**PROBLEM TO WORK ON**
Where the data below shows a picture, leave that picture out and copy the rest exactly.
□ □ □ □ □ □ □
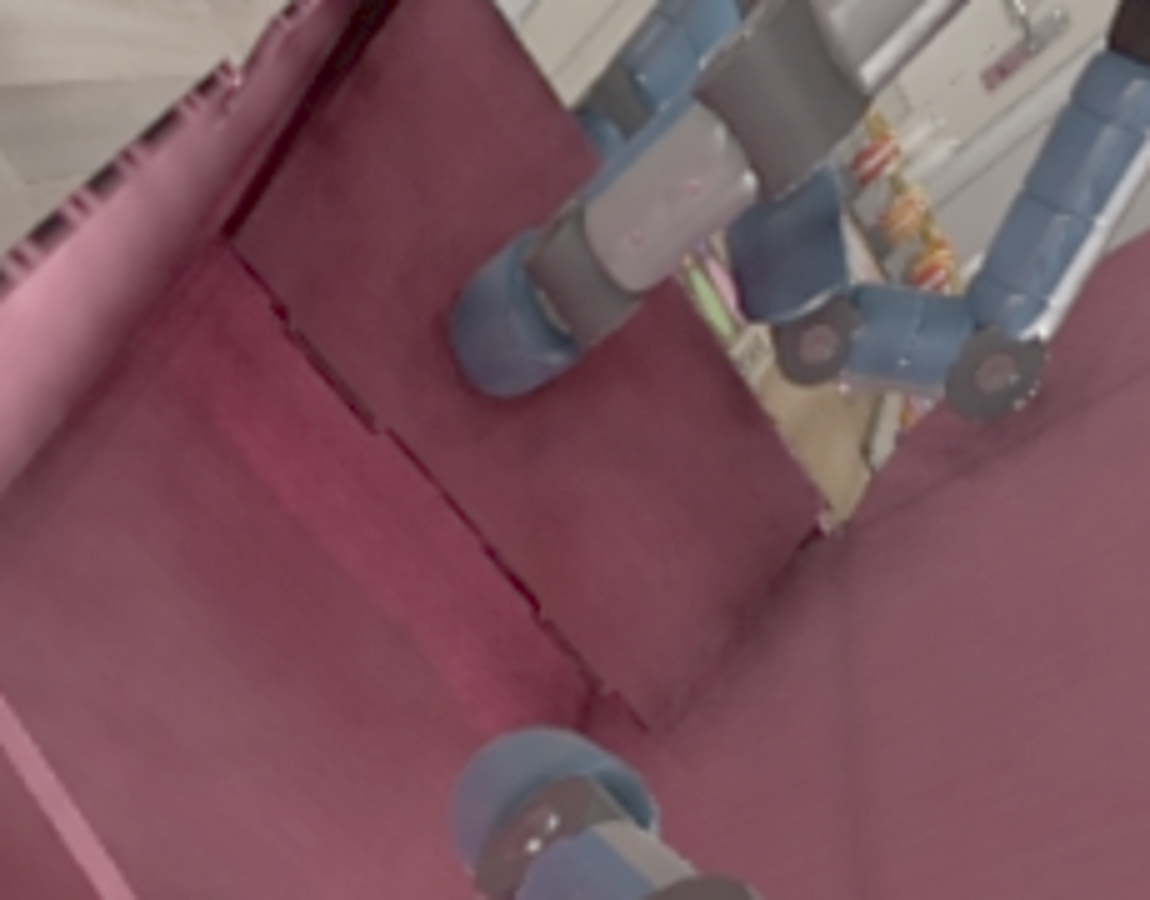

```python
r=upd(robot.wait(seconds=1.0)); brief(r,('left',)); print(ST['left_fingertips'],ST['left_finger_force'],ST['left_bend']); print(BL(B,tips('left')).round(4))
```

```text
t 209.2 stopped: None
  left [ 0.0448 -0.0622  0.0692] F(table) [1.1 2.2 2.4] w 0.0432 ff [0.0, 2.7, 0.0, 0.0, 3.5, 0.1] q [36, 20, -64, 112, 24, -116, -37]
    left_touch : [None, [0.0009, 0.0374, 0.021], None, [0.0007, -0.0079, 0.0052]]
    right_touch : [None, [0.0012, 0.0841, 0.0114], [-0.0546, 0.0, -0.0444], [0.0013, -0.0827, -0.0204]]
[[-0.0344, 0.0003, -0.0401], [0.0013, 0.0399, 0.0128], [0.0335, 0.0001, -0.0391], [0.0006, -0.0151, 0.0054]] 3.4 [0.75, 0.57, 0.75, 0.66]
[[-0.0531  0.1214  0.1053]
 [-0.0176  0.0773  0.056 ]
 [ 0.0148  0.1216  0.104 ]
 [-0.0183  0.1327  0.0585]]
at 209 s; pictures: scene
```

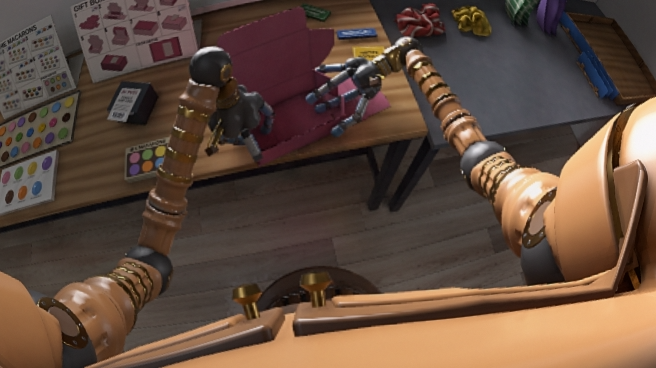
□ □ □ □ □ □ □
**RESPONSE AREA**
```python
r=upd(robot.wait(seconds=1.0)); brief(r,('left',)); print(ST['left_fingertips'],ST['left_finger_force'],ST['left_bend']); print(BL(B,tips('left')).round(4))
```

```text
t 209.2 stopped: None
  left [ 0.0448 -0.0622  0.0692] F(table) [1.1 2.2 2.4] w 0.0432 ff [0.0, 2.7, 0.0, 0.0, 3.5, 0.1] q [36, 20, -64, 112, 24, -116, -37]
    left_touch : [None, [0.0009, 0.0374, 0.021], None, [0.0007, -0.0079, 0.0052]]
    right_touch : [None, [0.0012, 0.0841, 0.0114], [-0.0546, 0.0, -0.0444], [0.0013, -0.0827, -0.0204]]
[[-0.0344, 0.0003, -0.0401], [0.0013, 0.0399, 0.0128], [0.0335, 0.0001, -0.0391], [0.0006, -0.0151, 0.0054]] 3.4 [0.75, 0.57, 0.75, 0.66]
[[-0.0531  0.1214  0.1053]
 [-0.0176  0.0773  0.056 ]
 [ 0.0148  0.1216  0.104 ]
 [-0.0183  0.1327  0.0585]]
at 209 s; pictures: scene
```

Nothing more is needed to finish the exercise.